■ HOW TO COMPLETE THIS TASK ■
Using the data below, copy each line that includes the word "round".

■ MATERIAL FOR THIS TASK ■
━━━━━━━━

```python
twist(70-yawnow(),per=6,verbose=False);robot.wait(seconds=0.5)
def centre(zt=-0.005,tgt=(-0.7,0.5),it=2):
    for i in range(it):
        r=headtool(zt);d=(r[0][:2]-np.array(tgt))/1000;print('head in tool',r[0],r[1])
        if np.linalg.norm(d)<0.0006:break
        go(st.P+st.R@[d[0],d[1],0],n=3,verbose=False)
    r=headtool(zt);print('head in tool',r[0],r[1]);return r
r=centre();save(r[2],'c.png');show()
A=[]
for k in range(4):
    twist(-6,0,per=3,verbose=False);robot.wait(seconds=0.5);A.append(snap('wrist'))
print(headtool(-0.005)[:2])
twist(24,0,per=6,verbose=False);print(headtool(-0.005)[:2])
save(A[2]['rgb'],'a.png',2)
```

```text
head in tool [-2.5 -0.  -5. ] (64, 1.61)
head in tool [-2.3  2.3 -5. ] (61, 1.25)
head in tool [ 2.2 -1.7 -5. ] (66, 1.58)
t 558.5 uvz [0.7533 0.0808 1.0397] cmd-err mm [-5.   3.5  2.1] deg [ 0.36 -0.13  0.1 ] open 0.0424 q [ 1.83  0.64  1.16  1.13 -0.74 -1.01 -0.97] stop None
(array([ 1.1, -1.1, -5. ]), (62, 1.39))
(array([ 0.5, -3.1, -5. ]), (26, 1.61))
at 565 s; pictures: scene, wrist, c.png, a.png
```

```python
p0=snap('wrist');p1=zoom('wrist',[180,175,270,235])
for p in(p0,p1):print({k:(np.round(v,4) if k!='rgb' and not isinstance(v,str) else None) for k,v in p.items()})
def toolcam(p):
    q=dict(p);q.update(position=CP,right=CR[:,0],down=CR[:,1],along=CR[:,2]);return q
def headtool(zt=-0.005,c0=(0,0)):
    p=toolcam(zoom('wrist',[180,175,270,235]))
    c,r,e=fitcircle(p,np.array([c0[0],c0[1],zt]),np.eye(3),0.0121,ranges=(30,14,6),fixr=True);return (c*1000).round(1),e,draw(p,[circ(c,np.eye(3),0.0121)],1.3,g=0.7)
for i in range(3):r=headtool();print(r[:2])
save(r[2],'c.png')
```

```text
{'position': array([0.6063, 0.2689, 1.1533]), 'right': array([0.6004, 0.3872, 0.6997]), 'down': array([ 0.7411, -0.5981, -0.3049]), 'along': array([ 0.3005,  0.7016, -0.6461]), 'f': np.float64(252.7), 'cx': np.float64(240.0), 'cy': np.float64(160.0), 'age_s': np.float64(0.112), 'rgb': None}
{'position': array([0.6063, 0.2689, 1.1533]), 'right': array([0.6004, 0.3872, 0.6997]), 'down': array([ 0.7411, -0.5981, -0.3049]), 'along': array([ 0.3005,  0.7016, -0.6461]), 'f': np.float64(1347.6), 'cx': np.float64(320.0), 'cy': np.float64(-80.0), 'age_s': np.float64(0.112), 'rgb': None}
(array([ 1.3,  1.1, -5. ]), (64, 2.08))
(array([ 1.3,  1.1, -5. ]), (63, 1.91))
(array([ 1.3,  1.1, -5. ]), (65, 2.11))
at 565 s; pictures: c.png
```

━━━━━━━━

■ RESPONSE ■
for p in(p0,p1):print({k:(np.round(v,4) if k!='rgb' and not isinstance(v,str) else None) for k,v in p.items()})
    c,r,e=fitcircle(p,np.array([c0[0],c0[1],zt]),np.eye(3),0.0121,ranges=(30,14,6),fixr=True);return (c*1000).round(1),e,draw(p,[circ(c,np.eye(3),0.0121)],1.3,g=0.7)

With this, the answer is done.